As far as parsing all the files, because the filename is the ValueSet Id, and the ValueSets are referenced by Url in the CQL, and there's not necessarily any relationship between the Id and the Url (the URL is actually defined as canonical base + name), we need to come up with a solution that allows us to maintain an index of url to filename. Then we only have to load the appropriate ValueSets for any given execution.

JPercival commented 2 years ago

It's also probably worthwhile to file an issue on the cql-engine project to provide hashCode and equals implementations on the CQL dataTypes.

csenn commented 2 years ago

Hey @JPercival, glad you are interested incorporating this. I do know of realistic use cases within HEDIS measures where there are large value sets and this speed up could definitely be useful.

I am not at all attached to my implementation, just wanted to collect some numbers first. In fact, I was a little surprised there was not more benefit at the 100-1,000 codes-in-valueset range, as I would have assumed that 100 extra operations could as much as double the full execution stack of a small-ish CQL file. But who knows what the java compiler is doing.

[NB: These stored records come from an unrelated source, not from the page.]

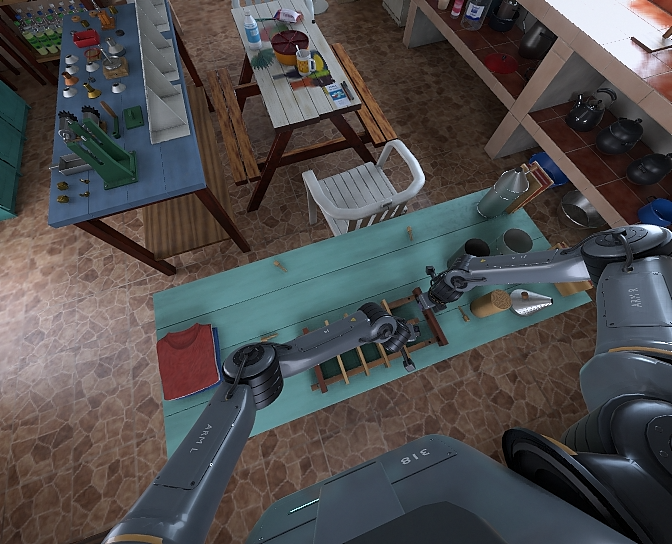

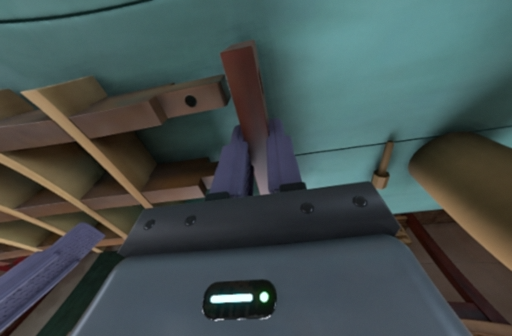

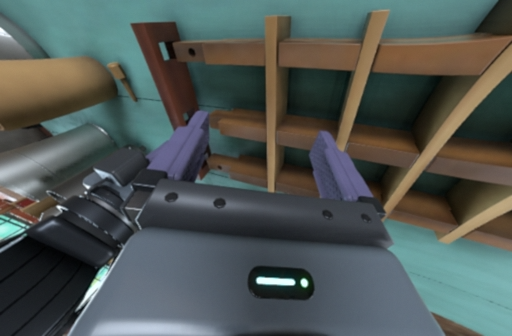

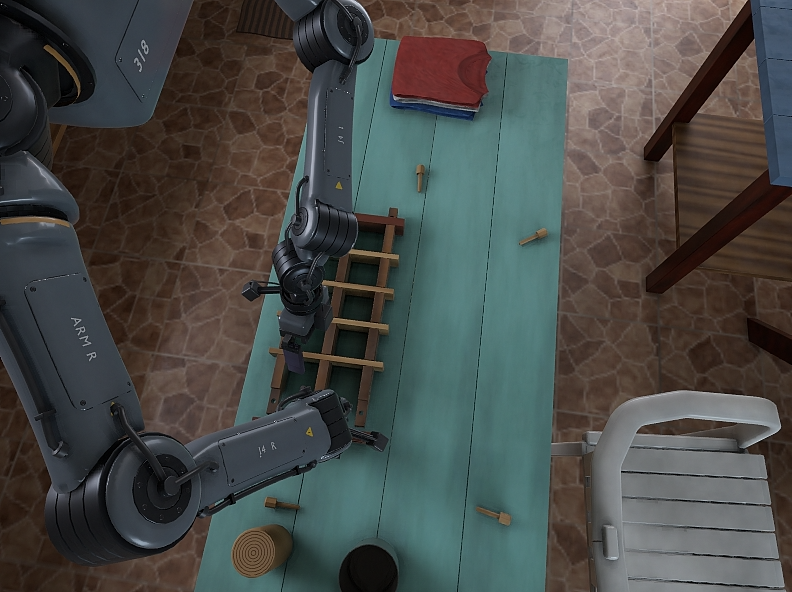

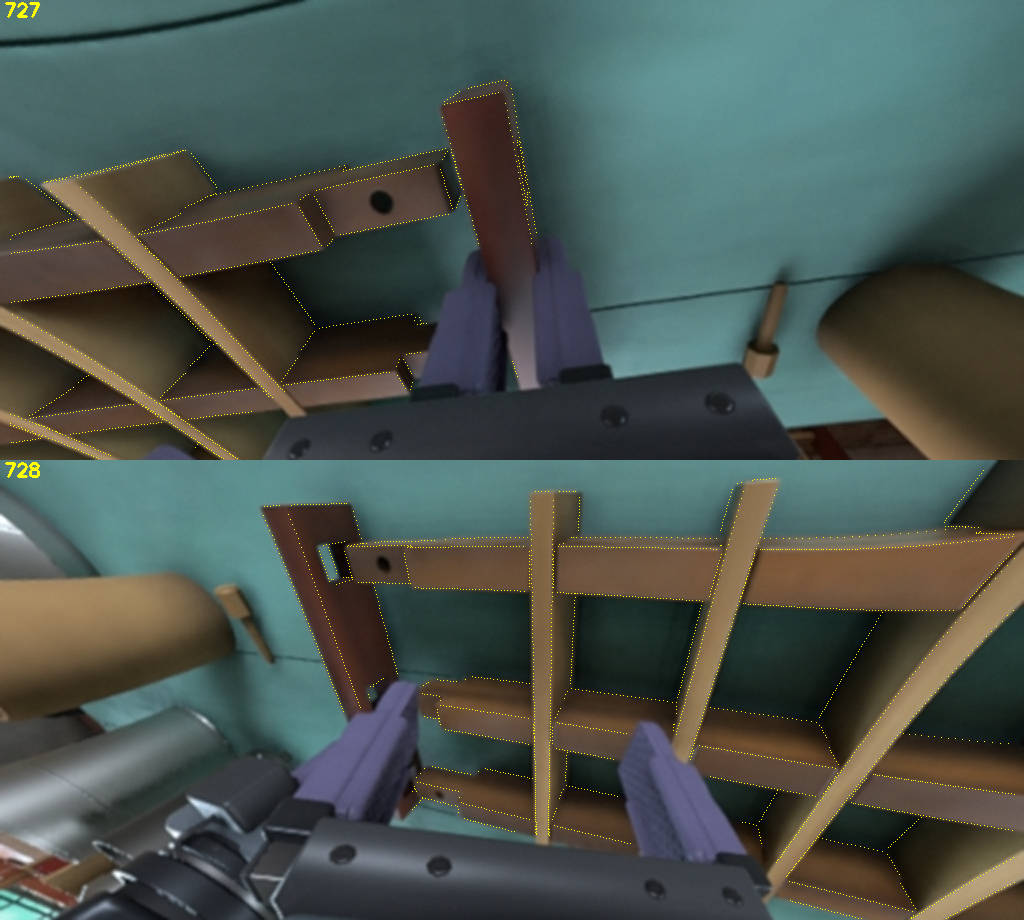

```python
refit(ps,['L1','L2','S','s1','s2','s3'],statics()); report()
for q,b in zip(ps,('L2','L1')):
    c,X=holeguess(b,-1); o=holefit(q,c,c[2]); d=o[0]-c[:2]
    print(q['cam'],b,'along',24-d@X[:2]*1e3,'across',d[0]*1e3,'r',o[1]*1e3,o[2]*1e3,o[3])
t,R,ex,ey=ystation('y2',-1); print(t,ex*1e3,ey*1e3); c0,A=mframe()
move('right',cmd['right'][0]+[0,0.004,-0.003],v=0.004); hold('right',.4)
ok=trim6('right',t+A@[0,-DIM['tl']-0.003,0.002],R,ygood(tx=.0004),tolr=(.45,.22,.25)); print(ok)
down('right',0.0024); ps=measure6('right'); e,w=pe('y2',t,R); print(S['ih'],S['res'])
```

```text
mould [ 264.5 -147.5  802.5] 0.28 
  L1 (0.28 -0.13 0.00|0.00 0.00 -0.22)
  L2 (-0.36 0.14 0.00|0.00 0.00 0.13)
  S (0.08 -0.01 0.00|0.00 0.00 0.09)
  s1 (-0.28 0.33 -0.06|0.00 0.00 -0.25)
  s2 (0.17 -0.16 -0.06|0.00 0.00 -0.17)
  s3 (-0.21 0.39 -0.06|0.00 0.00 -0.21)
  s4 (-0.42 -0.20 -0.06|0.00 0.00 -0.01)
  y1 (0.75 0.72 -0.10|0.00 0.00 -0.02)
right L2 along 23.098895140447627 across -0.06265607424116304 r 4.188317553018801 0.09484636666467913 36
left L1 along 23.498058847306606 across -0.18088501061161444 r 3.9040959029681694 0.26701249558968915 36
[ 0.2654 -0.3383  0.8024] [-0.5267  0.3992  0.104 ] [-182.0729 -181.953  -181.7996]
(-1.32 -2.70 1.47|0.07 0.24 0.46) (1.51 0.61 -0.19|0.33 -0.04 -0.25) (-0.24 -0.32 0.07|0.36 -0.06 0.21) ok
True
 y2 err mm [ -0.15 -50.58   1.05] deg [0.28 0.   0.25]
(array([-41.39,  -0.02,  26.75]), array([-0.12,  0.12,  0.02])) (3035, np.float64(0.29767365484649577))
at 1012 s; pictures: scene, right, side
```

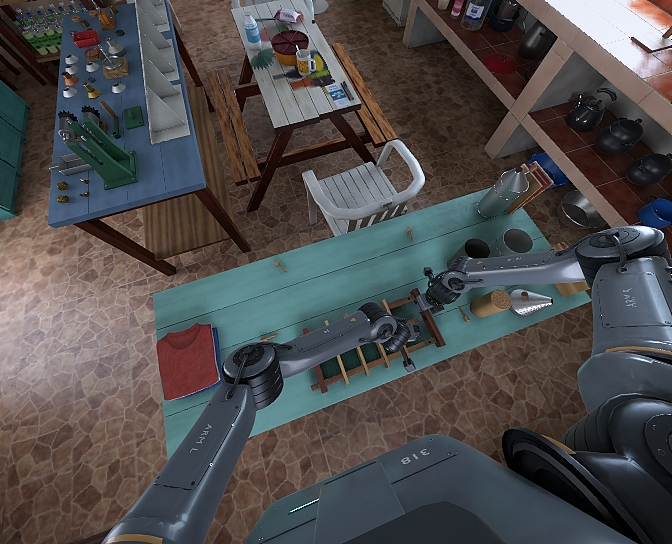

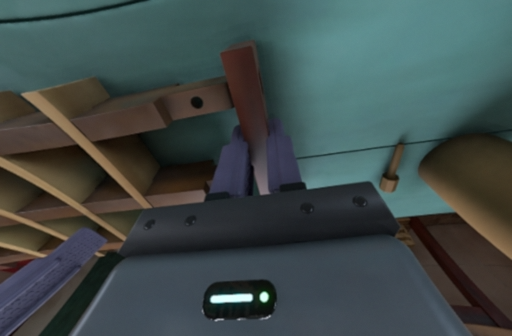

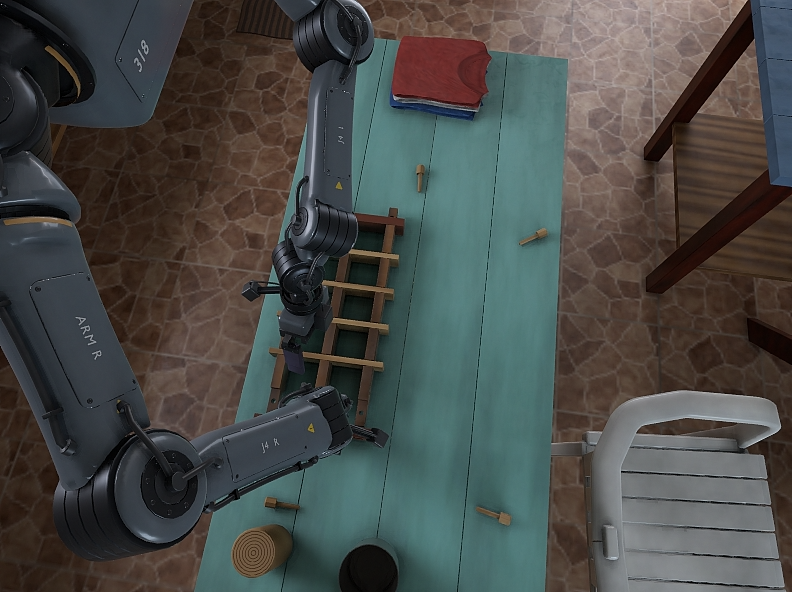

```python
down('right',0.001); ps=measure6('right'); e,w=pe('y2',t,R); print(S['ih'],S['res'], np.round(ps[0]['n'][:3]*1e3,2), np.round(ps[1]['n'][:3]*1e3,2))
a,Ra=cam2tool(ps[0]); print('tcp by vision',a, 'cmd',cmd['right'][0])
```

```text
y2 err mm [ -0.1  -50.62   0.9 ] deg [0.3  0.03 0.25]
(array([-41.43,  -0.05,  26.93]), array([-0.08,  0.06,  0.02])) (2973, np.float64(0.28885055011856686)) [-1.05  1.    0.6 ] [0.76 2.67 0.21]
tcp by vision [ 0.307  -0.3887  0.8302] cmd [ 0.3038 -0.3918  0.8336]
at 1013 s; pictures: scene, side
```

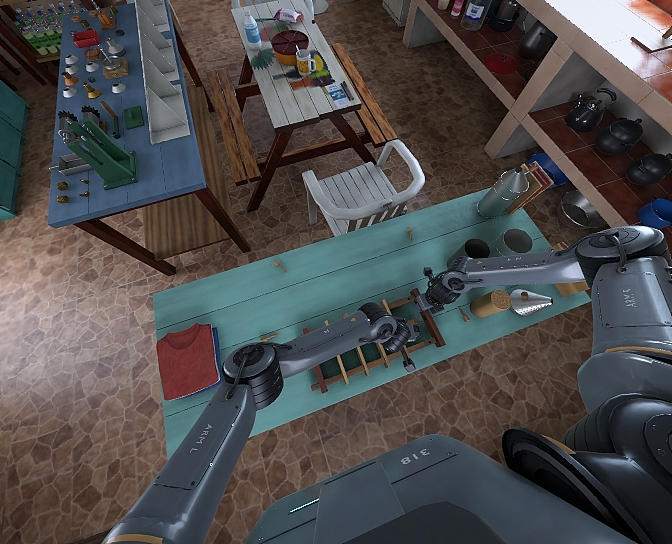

In terms of equals vs equivalent, I understand that distinction in CQL, but the reason it was done this way is because of this: https://stackoverflow.com/questions/5396939/hashcode-and-equals-for-hashset. Equals is required along with the hashCode() function for the HashSet. So HashableCode was meant to only be local and only used in this file exactly like this line, however if you have a better idea of something higher in the inheritance tree happy to hear. I'm newish to Java so might not have the best architectural ideas yet.

This implementation also holds essentially 3 versions of all the ValueSet codes in memory which is not super efficient either.

In terms of ValueSet file names, that could definitely be helpful in some cases. We pull ValueSets out of Postgres now, all ValueSets for all libraries in the execution tree. In theory there may be some extra value sets though (ones that are used in an included library but not accessible by the calling library).

EvanMachusak commented 2 years ago

Hashing the value set expansions is also what we do at NCQA. HEDIS measures use some value sets that have well over 50,000 codes (acute conditions comes to mind).

We don't support an equals vs. equivalent distinction on these codes because in practice it's never what measure authors want - I'd go so far as to say the equals vs. equivalent semantics should not exist for the code type in the CQL language. If you really wanted to compare version and display, you could do so explicitly - but you won't ever want to do that.